Optional depending on your usage:

  • Routing & Traffic (turn off if you don’t use Apple Maps for navigation)

Leave these ON (core features & accuracy)

  • Emergency Calls & SOS (critical for emergency response)
  • Find My iPhone (needed to locate a lost device)
  • Networking & Wireless (improves GPS, Wi-Fi, and Bluetooth accuracy)
  • Compass Calibration (keeps directions accurate)
  • Motion Calibration & Distance (used for fitness and movement tracking)
  • Setting Time Zone (automatically updates time when traveling)
  • Satellite Connection (important for emergency connectivity on newer iPhones)
  • Wi-Fi Calling (helps with calls in weak signal areas)

Leave ON (unless you have a specific reason)

  • Share My Location (turn off only if you don’t use Find My sharing)
  • Significant Locations & RoutesTURN OFF if you want maximum privacy (This tracks places you visit frequently.)

What those arrows mean (from your screen)

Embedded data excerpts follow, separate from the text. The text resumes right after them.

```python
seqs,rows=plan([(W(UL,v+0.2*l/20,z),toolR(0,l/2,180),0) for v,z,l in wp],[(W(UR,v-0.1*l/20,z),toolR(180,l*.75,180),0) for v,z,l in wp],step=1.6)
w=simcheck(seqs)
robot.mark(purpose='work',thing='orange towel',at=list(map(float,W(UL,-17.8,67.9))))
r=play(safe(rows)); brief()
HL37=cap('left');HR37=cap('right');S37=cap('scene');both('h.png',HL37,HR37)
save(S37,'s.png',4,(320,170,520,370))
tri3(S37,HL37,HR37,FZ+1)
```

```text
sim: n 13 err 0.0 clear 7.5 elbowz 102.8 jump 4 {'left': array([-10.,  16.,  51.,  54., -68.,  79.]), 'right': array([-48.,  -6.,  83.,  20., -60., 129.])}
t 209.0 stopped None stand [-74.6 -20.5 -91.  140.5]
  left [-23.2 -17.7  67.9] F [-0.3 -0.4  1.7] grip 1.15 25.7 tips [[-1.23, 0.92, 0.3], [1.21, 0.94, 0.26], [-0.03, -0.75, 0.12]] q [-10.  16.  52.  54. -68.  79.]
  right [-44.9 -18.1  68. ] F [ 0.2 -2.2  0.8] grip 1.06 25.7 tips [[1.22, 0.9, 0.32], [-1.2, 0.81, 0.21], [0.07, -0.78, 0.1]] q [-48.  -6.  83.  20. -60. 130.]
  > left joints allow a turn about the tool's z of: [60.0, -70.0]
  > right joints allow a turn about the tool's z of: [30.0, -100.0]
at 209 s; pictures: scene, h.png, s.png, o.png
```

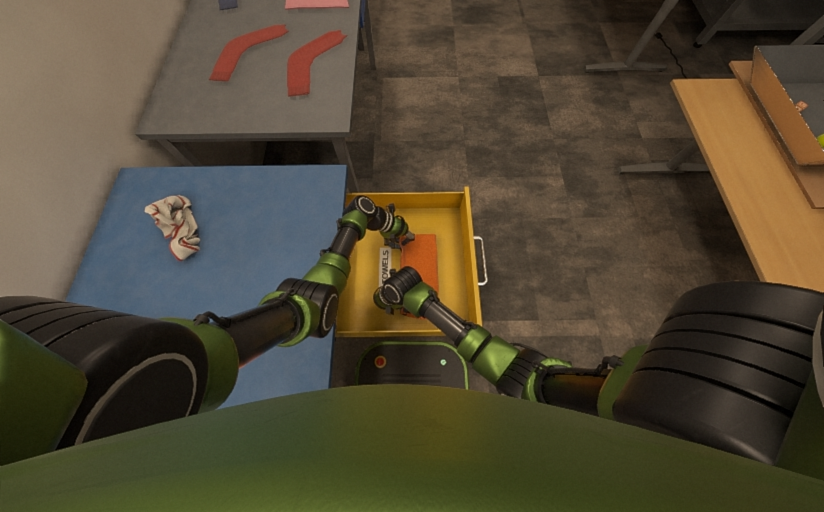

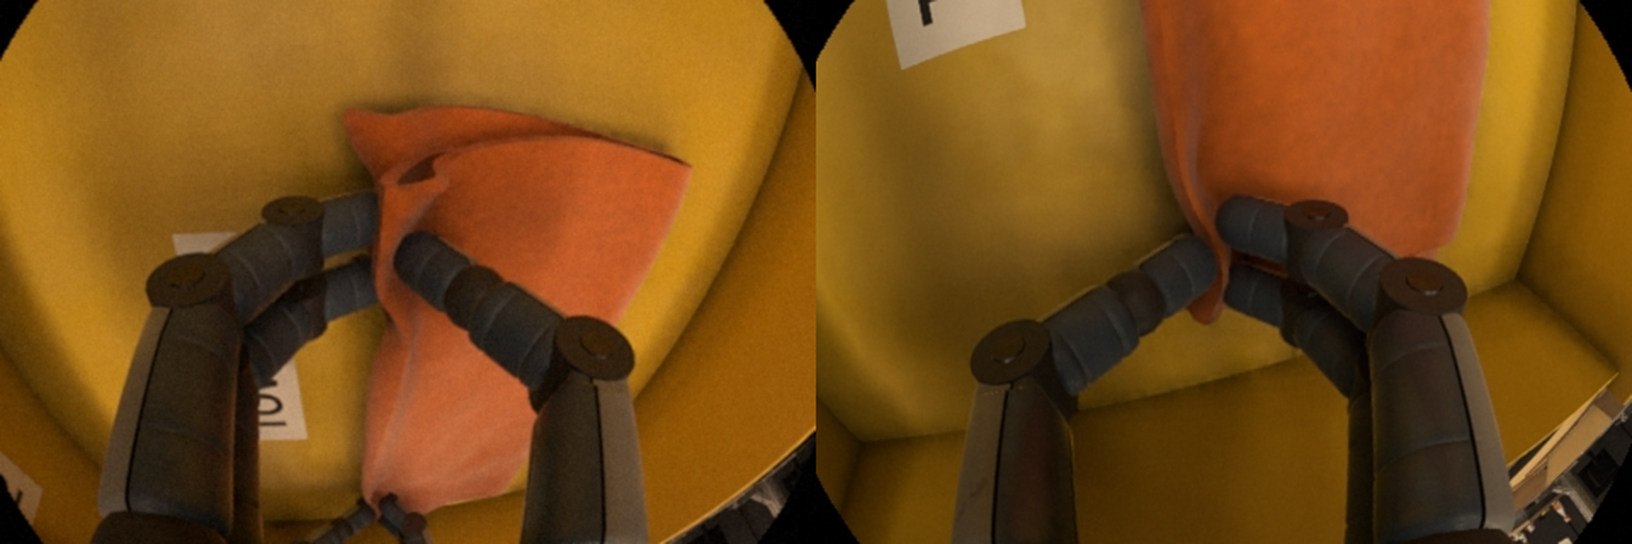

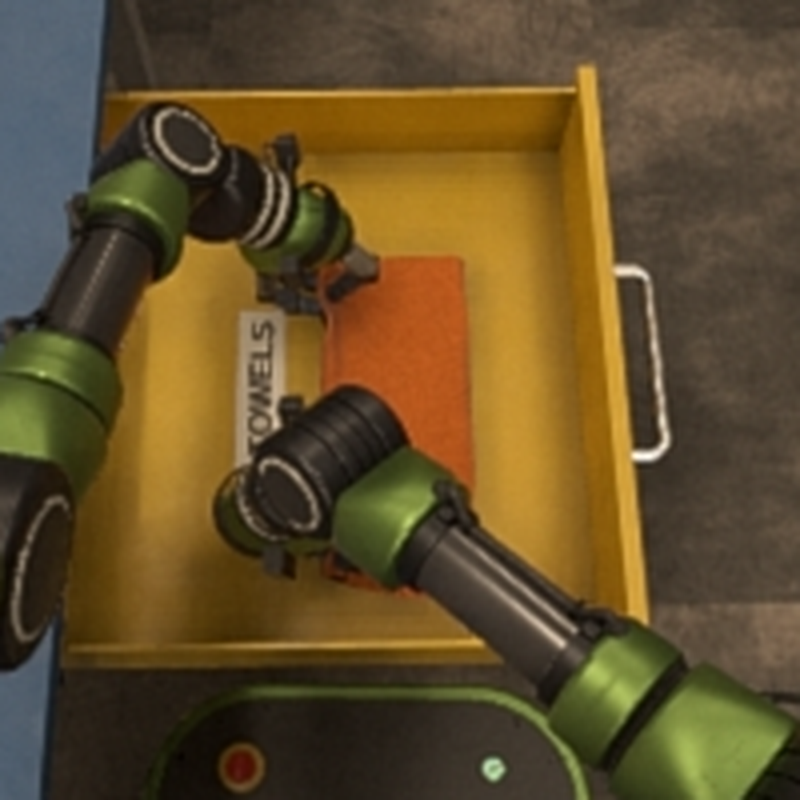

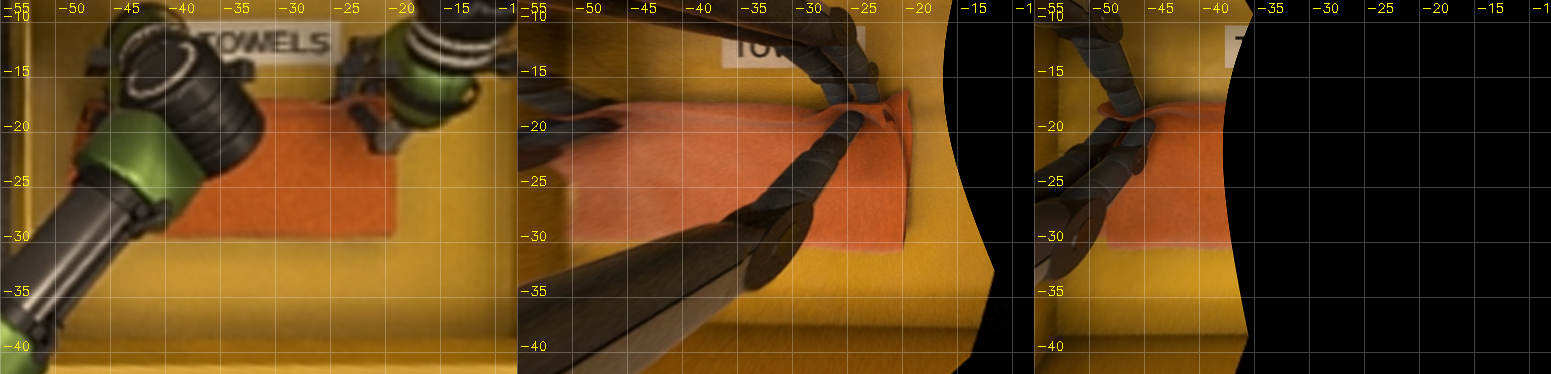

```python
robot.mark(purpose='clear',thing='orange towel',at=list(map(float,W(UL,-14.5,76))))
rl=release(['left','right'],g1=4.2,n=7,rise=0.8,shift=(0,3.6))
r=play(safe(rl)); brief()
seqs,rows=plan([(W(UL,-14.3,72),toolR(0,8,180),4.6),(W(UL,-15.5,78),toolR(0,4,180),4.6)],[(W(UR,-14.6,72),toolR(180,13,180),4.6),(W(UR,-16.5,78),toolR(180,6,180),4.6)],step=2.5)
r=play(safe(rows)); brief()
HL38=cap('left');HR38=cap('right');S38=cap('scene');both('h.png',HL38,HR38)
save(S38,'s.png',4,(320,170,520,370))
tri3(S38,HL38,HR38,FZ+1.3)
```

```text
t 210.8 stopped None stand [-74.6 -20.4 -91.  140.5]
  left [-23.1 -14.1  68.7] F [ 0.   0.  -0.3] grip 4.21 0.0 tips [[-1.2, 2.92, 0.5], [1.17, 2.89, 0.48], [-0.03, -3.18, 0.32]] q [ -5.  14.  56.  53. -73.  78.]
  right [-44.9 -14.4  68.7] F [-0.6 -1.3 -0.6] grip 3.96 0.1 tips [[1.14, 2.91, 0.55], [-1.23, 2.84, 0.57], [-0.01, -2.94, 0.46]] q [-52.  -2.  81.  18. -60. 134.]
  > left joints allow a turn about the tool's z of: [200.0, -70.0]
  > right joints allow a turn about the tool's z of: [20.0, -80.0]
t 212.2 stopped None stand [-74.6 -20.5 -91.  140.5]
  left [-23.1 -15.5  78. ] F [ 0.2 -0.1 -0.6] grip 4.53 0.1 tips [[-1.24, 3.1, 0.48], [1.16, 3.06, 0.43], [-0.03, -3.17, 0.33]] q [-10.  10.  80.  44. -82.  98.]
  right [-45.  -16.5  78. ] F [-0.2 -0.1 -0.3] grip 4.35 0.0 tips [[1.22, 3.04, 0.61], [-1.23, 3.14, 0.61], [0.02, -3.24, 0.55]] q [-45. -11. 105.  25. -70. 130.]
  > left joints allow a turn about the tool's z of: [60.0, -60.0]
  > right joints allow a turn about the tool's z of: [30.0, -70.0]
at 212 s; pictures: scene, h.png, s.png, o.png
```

  • Purple arrow = recently used your location
  • Gray arrow = used your location in the last 24 hours

You don’t need to flip everything off. Focus on ads, analytics, suggestions and tracking features. Those give you the biggest privacy win without breaking anything.

11) Add an extra layer of protection

Even with strong settings, your data can still circulate through data brokers or exposed databases. Using an identity protection service can help monitor your personal data, alert you to suspicious activity and add financial safeguards if something goes wrong. See my tips and best picks on best identity theft protection at CyberGuy.com.

Turning off analytics sharing limits how much usage and location data your device sends back to Apple. (Portra/Getty Images)

Kurt’s key takeaways

Apple devices are not secretly recording your conversations all day. Still, they do listen for Siri and collect certain types of data. The bigger concern comes from the apps you install and the broader tracking ecosystem that follows you across the internet. The good news is you have more control than you might think. A few minutes in your settings can significantly reduce what your devices share.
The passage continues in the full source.